The SEC became increasingly concerned about the extent and clarity of proxy disclosures. Shareholders, forced to rely on corporate boards to manage the affairs of corporations, were often provided incomplete and inadequate information about the internal business of companies. The SEC began to address those concerns by passing rules that increased the nature and extent of required proxy disclosures to shareholders.
The power and responsibility accorded proxy regulations would arise again in 1970 in Medical Committee for Human Rights v SEC, (12) when a shareholder of Dow Chemical sought inclusion in the company's proxy of a request to corporate directors for the company to stop selling napalm to any buyer unless there was a reasonable assurance that the product would not be used against any human being. Dow refused to include the statement and the SEC declined to take action to force the inclusion.

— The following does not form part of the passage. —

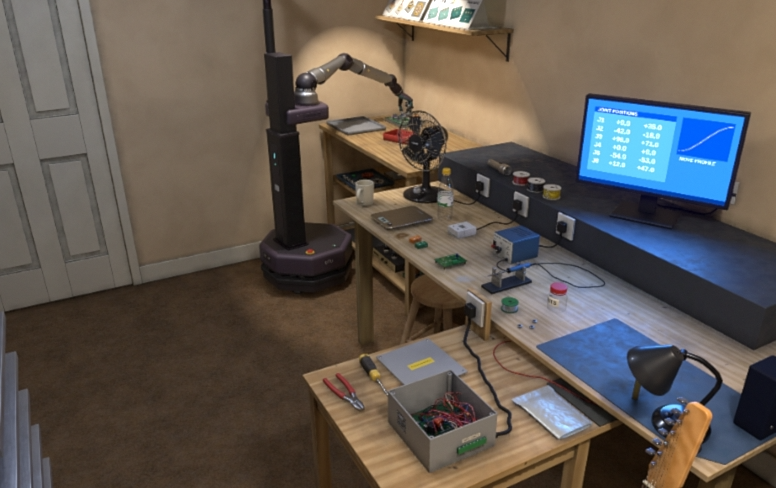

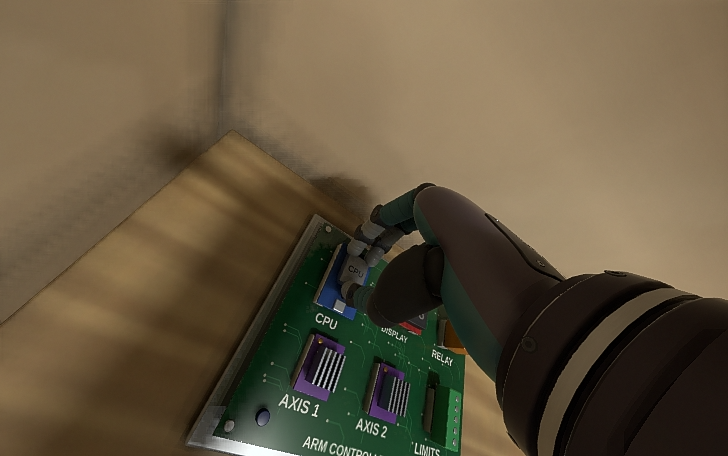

Medical Committee appealed that ruling to the D.C. Court of Appeals. The court's ruling strongly suggested that permitting the company to exclude the proposal would contravene the purposes of the proxy provision of the Act, and sent the case back for further hearings. The effect of this ruling, in spite of the position proposed by the SEC, was to more firmly establish the procedural and substantive rights of shareholders wanting a greater voice in corporate governance issues.
(12) Medical Committee for Human Rights v. SEC, 432 F.2d 659 (1970).